Nokia case against Qualcomm in ITC declared 'finished'

By Scott M. Fulton, III | Published November 21, 2007, 3:48 PM

It would appear infringement cases against Qualcomm by Nokia are unraveling all over the world, as a judge upholds a decision last month to dismiss an ITC proceeding in the US.

US International Trade Commission spokesperson John Greer is quoted by Reuters this afternoon as saying, "The case is finished at the ITC," referring to an administrative judge's ruling today effectively upholding last month's dismissal of Nokia's infringement claims against Qualcomm.

The fight itself between the two companies is far from over; in fact, it's the fact that they're fighting in another court on the same matter that prompted the ITC to dismiss the case there. It doesn't have jurisdictional authority over a US district court, and perhaps Nokia should have thought of that before seeking an injunction from the ITC against the sale of handsets with Qualcomm parts in the US.

In case the fight has become so complex that the subject has become forgotten, the spat erupted last spring when Nokia claimed Qualcomm owed it substantial royalties for use of its WCDMA/UMTS patents. Nokia still argues that in civil court, which is partly why the ITC can't impose an injunction now.

Analysts today speculated on the possibility that the two companies could emerge from arbitration with a new royalties agreement, where Qualcomm still pays Nokia but ends up paying less than before - perhaps a 2% royalty on sales rather than the current 4%.

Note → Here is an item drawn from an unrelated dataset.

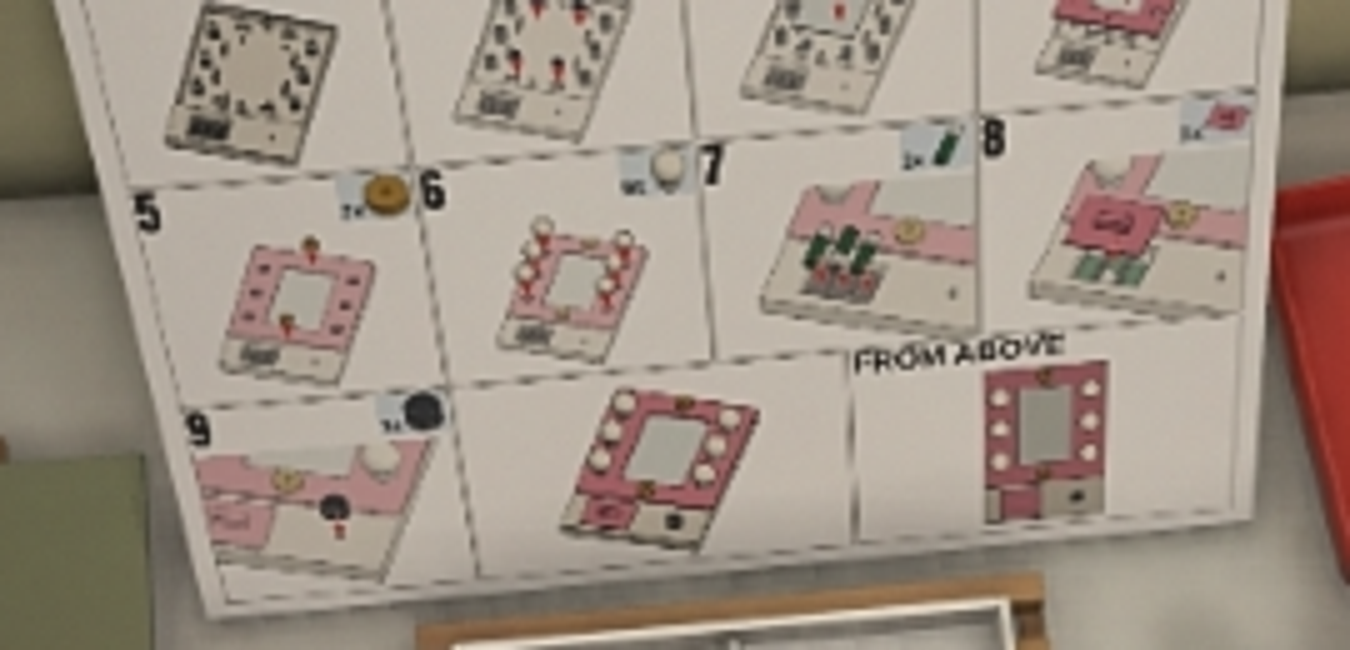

Today's news wraps up a trifecta for Qualcomm. Last week, a court in The Hague threw out a claim by Nokia that Qualcomm had exhausted its right to enforce its patents there, with regard to chips sold by Texas Instruments in the Netherlands in 2000. The court there said Nokia's claims were too vague and non-specific. Three weeks earlier, a German court dismissed the same claim, for the same reason.